По бульвару шел матрос в белой форме, шагал он забавно, как большинство моряков, – вразвалочку, и вид у него был такой деловой, как будто ему предстояло сделать кучу дел за короткое время. Я уставился на него, почти не отдавая себе в этом отчета, и только понимал, что хотел бы оказаться на его месте. Казалось, – и это было необъяснимо, – что таким молодым я никогда не был, таким белокурым и красивым тоже, а мужественность его облика была абсолютно естественна. Увидев его, я почему-то подумал о доме – возможно, дом – не жилище, а непременное условие существования. Я знал, как он выпивает, как держится с друзьями, как тщетно борется с невзгодами и женщинами. Интересно, был когда-нибудь таким мой отец или я? Нет, это невозможно, ведь матрос уверенно шагал по бульвару, словно сноп света, возникший ниоткуда и никем и ничем не связанный. Когда мы поравнялись, он, словно увидев в моих глазах смятение и панику, презрительно бросил на меня бесстыдный, понимающий взгляд, каким, возможно, несколько часов назад смотрел на безвкусно разодетую нимфоманку или проститутку, пытавшуюся убедить его, что она порядочная женщина. И продлись этот контакт еще немного, не сомневаюсь, что красавец-матрос изрек бы что-нибудь вульгарное, вроде: «Привет, милашка! А я тебя знаю». Я торопливо, с каменным лицом прошел мимо, чувствуя, что заливаюсь краской, а сердце бешено колотится в груди. Матрос застиг меня врасплох, ведь я думал совсем не о нем, а о письме в кармане, думал о Гелле и Джованни. Я перешел на другую сторону, боясь оглянуться, и раздумывал, что во мне могло вызвать в нем такое презрение. Я был достаточно взрослым и знал, что дело не в моей походке, не в жестикуляции или голосе, которого, кстати, он не слышал. Тут было что-то другое, но что? Об этом я боялся даже думать. Это было все равно что смотреть на яркое солнце. Я торопливо шагал, не осмеливаясь поднять глаза на прохожих – будь то мужчины или женщины, потому что понял: в моем незащищенном взгляде матрос прочел зависть и желание. Я часто видел такое желание в глазах Жака, и оно вызывало у меня то же презрение, с каким посмотрел на меня матрос. Но будь я способен на любовь и прочти это матрос в моих глазах, ничего бы не изменилось: ведь нежные чувства к молодым людям, которые я обречен испытывать, вызывают еще больший ужас, чем похоть.

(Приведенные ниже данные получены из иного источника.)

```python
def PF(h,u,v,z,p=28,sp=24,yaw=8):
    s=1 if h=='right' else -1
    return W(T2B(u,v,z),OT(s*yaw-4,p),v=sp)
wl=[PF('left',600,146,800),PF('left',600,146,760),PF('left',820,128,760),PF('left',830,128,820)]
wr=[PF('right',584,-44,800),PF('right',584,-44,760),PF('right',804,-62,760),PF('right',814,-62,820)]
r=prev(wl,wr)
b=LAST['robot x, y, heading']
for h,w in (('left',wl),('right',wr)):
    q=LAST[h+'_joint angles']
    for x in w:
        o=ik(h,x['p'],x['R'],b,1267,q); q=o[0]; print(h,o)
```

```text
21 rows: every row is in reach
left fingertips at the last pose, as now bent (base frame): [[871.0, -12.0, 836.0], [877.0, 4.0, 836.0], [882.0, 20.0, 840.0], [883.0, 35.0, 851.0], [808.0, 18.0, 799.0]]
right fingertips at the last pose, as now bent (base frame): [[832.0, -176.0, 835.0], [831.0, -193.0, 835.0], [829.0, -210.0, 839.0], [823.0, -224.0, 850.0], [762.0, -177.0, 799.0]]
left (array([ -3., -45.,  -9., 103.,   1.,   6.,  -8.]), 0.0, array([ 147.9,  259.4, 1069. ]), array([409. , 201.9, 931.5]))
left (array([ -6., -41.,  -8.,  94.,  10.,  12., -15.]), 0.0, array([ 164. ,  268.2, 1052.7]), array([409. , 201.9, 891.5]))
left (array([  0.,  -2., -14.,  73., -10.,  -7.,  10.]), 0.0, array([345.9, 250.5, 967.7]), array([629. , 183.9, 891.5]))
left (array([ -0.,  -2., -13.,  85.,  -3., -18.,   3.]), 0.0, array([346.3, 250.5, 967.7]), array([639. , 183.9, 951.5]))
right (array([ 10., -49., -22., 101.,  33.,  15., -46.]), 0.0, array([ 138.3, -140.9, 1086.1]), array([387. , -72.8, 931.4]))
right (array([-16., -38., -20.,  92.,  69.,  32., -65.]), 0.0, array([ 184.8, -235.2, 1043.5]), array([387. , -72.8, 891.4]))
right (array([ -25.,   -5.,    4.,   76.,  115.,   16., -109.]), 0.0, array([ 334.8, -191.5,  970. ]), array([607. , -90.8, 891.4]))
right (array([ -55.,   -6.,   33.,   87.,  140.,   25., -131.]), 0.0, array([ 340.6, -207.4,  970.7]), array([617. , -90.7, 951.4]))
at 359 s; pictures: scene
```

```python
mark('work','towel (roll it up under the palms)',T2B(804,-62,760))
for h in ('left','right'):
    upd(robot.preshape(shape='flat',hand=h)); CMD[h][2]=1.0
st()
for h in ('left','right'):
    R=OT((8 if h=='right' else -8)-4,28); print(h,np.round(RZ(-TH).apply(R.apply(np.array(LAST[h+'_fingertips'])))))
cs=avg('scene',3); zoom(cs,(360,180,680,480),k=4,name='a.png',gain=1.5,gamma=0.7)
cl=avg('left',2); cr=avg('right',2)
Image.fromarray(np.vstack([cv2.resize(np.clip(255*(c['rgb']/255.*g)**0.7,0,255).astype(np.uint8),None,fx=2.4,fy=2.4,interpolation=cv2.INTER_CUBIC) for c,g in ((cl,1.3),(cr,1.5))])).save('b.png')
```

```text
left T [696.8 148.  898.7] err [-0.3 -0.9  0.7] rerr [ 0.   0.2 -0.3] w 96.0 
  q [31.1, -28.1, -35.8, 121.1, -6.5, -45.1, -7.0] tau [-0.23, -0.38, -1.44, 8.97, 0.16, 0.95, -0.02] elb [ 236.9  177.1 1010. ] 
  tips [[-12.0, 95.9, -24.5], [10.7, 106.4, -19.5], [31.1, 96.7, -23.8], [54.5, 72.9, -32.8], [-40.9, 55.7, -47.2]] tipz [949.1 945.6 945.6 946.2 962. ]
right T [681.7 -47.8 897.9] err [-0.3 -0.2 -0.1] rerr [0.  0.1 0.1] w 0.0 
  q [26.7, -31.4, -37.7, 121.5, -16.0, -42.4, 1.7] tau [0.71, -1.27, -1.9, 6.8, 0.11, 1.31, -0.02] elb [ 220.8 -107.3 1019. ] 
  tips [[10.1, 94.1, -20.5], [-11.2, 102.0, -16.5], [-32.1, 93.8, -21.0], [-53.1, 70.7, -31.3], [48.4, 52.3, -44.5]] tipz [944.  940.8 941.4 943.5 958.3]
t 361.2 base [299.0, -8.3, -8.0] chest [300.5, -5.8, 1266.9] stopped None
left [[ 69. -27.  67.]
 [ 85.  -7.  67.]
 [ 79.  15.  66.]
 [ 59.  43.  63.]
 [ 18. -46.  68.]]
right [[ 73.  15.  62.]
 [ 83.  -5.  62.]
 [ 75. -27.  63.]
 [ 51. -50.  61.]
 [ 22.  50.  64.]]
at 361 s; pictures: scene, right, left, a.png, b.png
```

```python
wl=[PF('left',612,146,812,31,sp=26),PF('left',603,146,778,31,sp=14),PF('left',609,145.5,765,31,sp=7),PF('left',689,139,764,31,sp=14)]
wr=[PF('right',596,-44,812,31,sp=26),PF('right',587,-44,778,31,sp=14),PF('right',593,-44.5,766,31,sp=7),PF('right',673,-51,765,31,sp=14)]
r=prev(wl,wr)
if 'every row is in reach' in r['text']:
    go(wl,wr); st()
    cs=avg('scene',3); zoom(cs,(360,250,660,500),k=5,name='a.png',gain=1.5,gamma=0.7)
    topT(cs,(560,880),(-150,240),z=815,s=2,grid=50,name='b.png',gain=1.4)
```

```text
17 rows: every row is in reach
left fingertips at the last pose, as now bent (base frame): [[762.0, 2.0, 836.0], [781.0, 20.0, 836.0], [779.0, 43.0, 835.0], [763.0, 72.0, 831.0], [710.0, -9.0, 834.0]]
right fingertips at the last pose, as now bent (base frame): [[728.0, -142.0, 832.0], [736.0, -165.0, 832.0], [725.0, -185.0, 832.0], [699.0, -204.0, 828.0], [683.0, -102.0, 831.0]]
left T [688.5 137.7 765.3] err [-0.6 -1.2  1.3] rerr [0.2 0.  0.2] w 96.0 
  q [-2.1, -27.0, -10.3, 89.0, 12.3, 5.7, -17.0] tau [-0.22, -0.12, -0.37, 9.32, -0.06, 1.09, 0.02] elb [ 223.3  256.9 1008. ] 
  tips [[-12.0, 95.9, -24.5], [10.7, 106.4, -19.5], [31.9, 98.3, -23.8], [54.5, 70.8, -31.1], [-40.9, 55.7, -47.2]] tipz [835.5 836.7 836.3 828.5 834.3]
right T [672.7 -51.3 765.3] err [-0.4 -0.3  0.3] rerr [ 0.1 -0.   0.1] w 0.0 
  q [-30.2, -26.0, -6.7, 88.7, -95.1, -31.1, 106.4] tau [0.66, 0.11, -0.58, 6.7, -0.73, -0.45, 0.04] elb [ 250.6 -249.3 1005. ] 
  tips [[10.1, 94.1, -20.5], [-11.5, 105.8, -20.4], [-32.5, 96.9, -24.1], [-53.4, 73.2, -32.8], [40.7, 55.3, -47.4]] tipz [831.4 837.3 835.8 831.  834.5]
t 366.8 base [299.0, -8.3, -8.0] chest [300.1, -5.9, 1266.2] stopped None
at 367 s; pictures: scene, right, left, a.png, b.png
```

Я проделал больший путь, чем предполагал, боясь, что матрос может наблюдать за мной. У реки, на улице Пирамидес, сидя за столиком в кафе, я наконец раскрыл письмо Геллы.
Дорогой, – писала она, – Испания – моя любимая страна, mais ça n’empêche que Paris est toujours ma ville préférée[78]. Я скучаю по его бесшабашным жителям, которые вечно спешат на метро, выпрыгивают из автобусов, лавируют среди мотоциклов, устраивают пробки и восхищаются допотопными скульптурами в нелепых парках. Мне не хватает сомнительного пола дамочек с площади Конкорд. Испания совсем другая. Во всяком случае, этот фривольный дух в ней полностью отсутствует. Наверное, я навсегда осталась бы в Испании, если б раньше не побывала в Париже. Испания – прекрасная страна, солнечная, каменистая и почти безлюдная. Но со временем обилие оливкового масла, рыбы, кастаньет и тамбуринов надоедает. Мне – уж точно. Хочется домой – домой, в Париж. Странно, но прежде я ни одно место на земле не считала домом.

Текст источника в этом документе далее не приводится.